外食すらしなくなった中国の消費者層
こうした消費者による“セコロジー”の横行により、売り上げが低迷しているのはスタバだけではない。深圳市内で日本料理店を経営する日本人(44歳)は話す。
「利益率の高い酒類を売ってナンボの日式居酒屋では最近、酒の持ち込みに泣かされています。スーパーで買った日本酒や焼酎を持参する客が少なくない。日本酒の場合、市価の3~4倍で出しますから、客にとってはかなり安上がりです。

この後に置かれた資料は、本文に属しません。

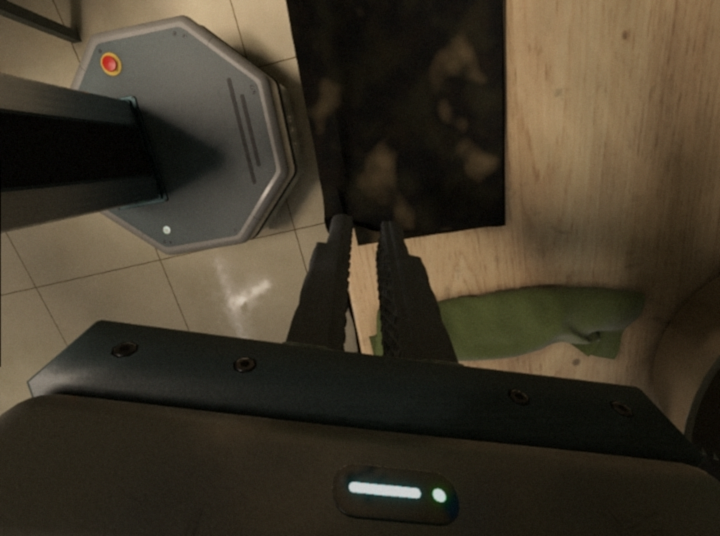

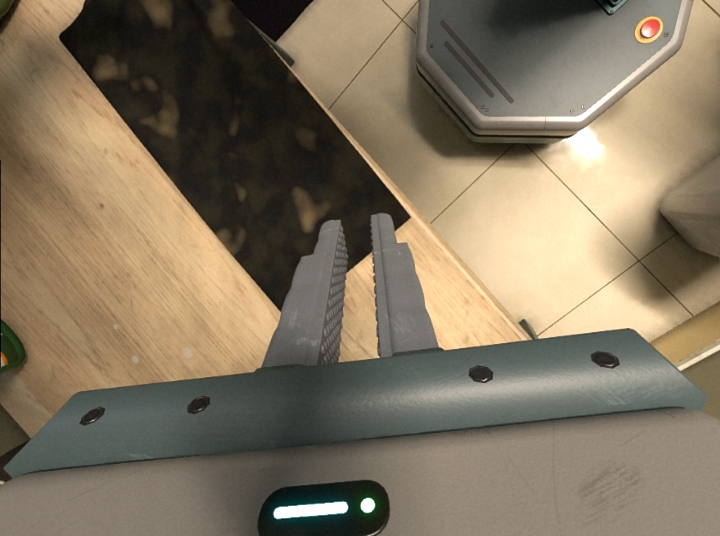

先日、火鍋店に行ったらスーパーで買ってきた豚肉や羊肉のパックを持参している連中も見かけましたよ」
さらに財布のひもが固い人は、外食すらしないという。
「今、話題の節約術が『インスタント麺買い置きチャレンジ』です。まず給料日に1か月分のインスタント麺を買う。ネットでまとめ買いすれば60食分が2500円ほどで手に入る。これでできるだけ食い繫ぎ、食費を浮かせる。どれだけ節約できたか、SNS上で自慢するのがはやっています」(前出の日本料理店経営者)
庶民の間で消費降級の動きが広がるなか、中国国家統計局が公表した昨年12月の生産者物価指数(PPI)は前年同月比で0.99%の上昇にとどまり、前月の2.7%から大幅に鈍化している。

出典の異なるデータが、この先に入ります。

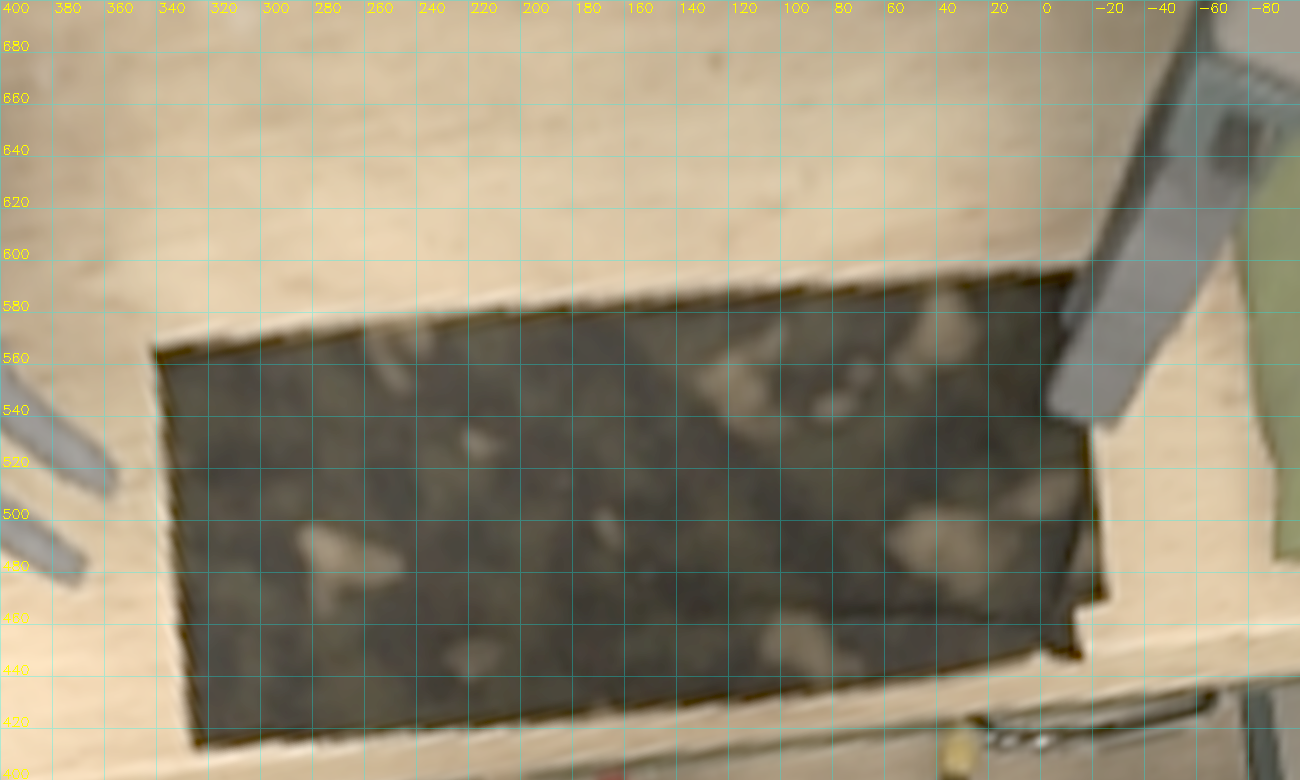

丸三証券経済調査部長でエコノミストの安達誠司氏は、中国経済でさらに深刻な事態が進んでいる可能性を指摘する。
「中国政府が公表する経済指標は、中立性が疑問視されることが多いですが、相手国のある貿易統計は比較的信用できる。昨年12月の中国貿易統計を見てみると、輸入は前年同期比で7.6%減と’16年7月以降最大の落ち込みとなっている。

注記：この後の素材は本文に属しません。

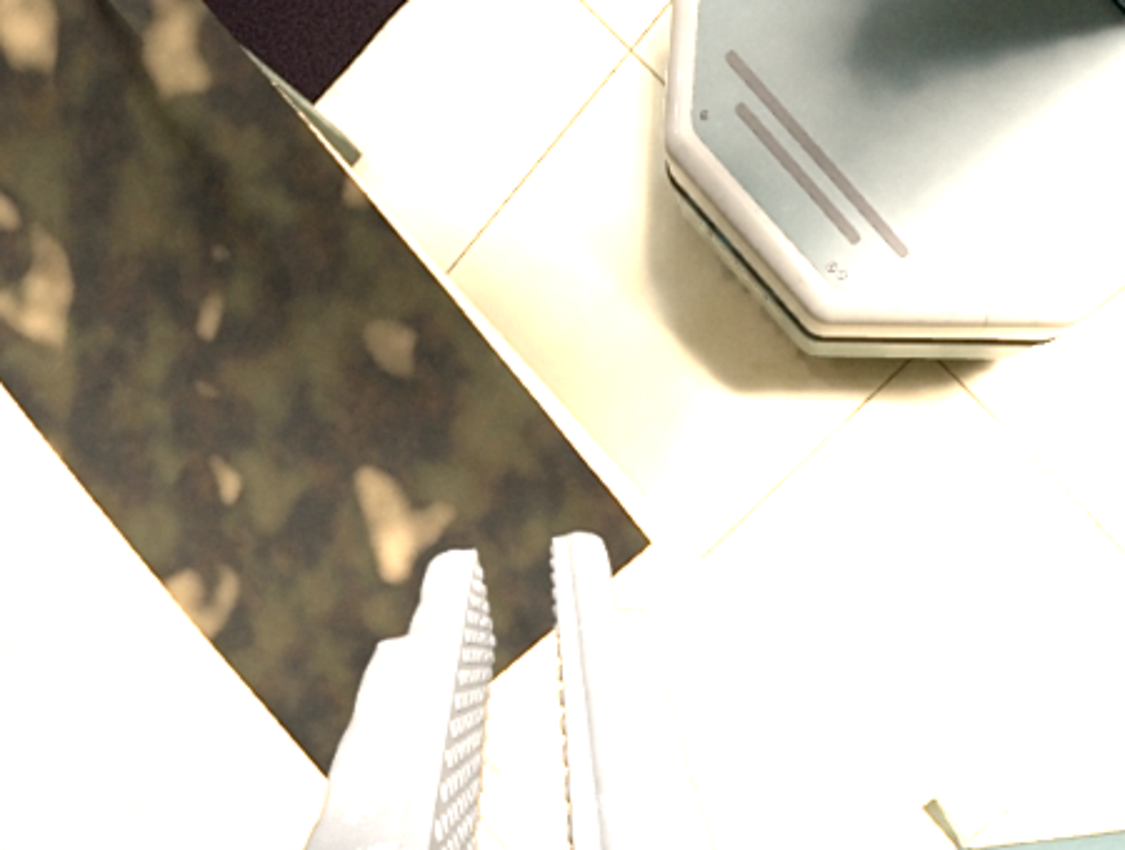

貿易戦争が続く米国からの輸入は35.8%減って、これは容易に理解できますが日本からの輸入も7%減で、EUからの輸入も減少している。これはもはや、米中摩擦の影響ではなく、国内の消費全体が落ち込んでいることを示している。デフレを疑ってもいいレベルです」
日本経済の救世主といわれる中国人観光客の爆買いも、いつまで続くのか。あまり頼りすぎないほうがいいのかもしれない。